En la gala de entrega del Balón de Oro vivimos momentos de emoción extrema. Por ejemplo, la insoportable intriga de saber quién se llevaría el premio Lev Yashin al mejor portero. Lo ganó Alisson, del Liverpool y, por otra parte, el único de los candidatos a guardameta de la temporada que estaba entre los finalistas —junto a los Messi, Cristiano, Mané, Salah y compañía— al premio gordo. Un golpe de timón de maestro hubiese sido dárselo a Kepa, que tenía cara de no entender aún por qué había tirado el dinero alquilando el esmoquin.

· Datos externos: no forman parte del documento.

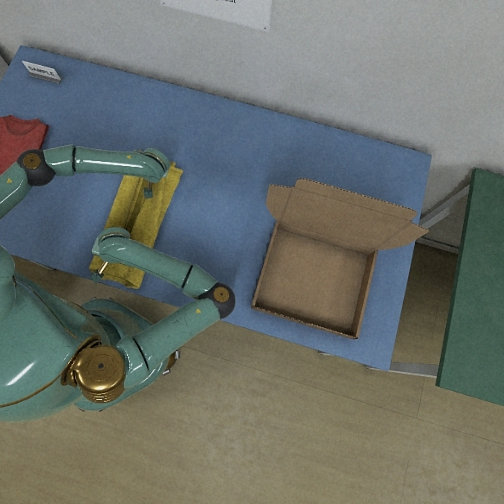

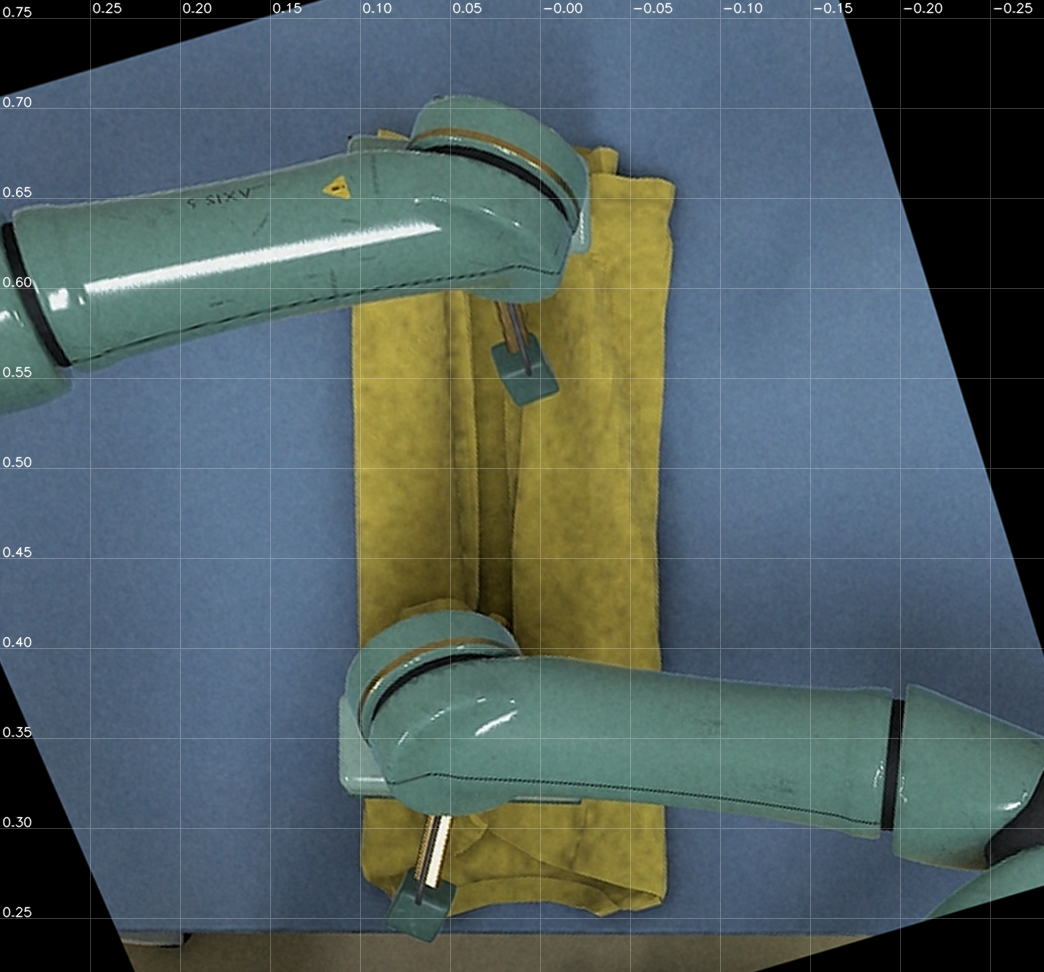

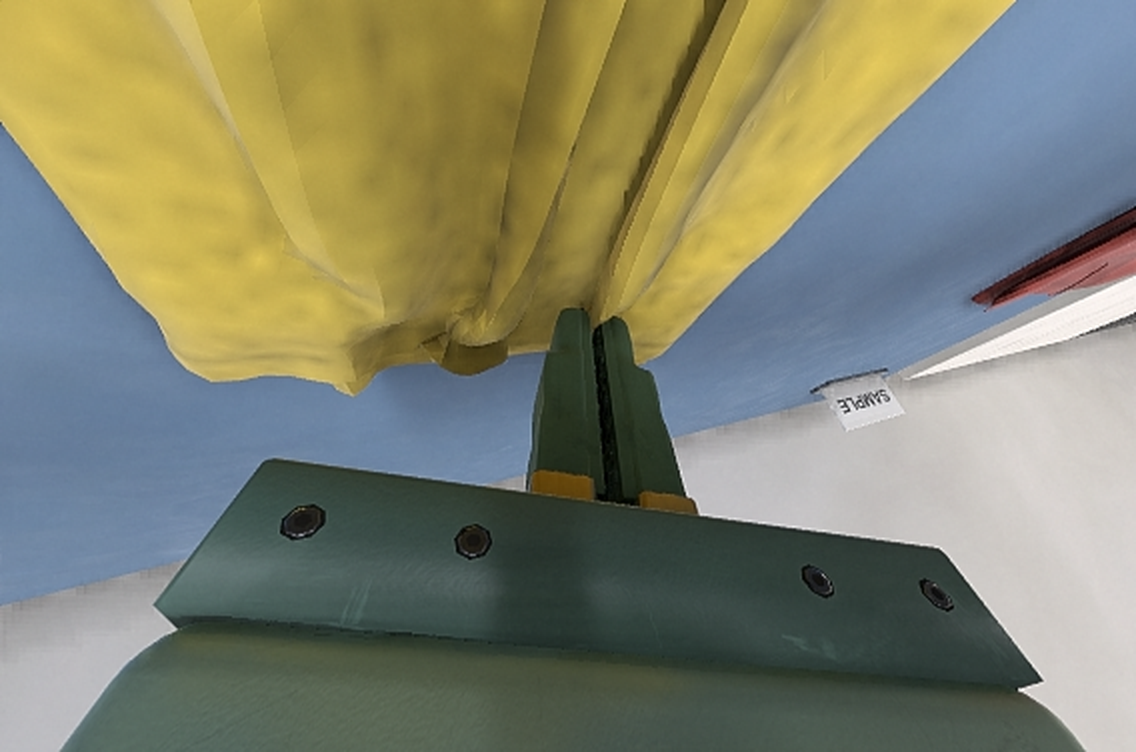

Hay que justificar hora y media de gala. Porque el Balón de Oro es como el Comunio, que lo suele ganar el que se ficha a Messi. Todos son muy buenos, algunos una temporada ganan la Champions y por ahí se abre una grieta por la que meter a martillazos el argumento para dárselo a otro, supongo que con cierto sentimiento de culpa.
El bajito que le queda al Barcelona ha hecho el fútbol aburrido y si yo fuese el director de France Football lloraría recordando aquellos tiempos en los que los ganadores eran más malos. Sé que se dice peores, pero el concepto «más malos» pertenece al lenguaje del fútbol, que es independiente de la RAE.
Didier Drogba lo hizo bien, tiró de humor aséptico y no le pidió a Messi que bailase reguetón. Bastante hizo. Pero es que la gala sobra. Porque el día que nos demos cuenta que Messi ya no es el mejor, no será gracias a una alfombra roja.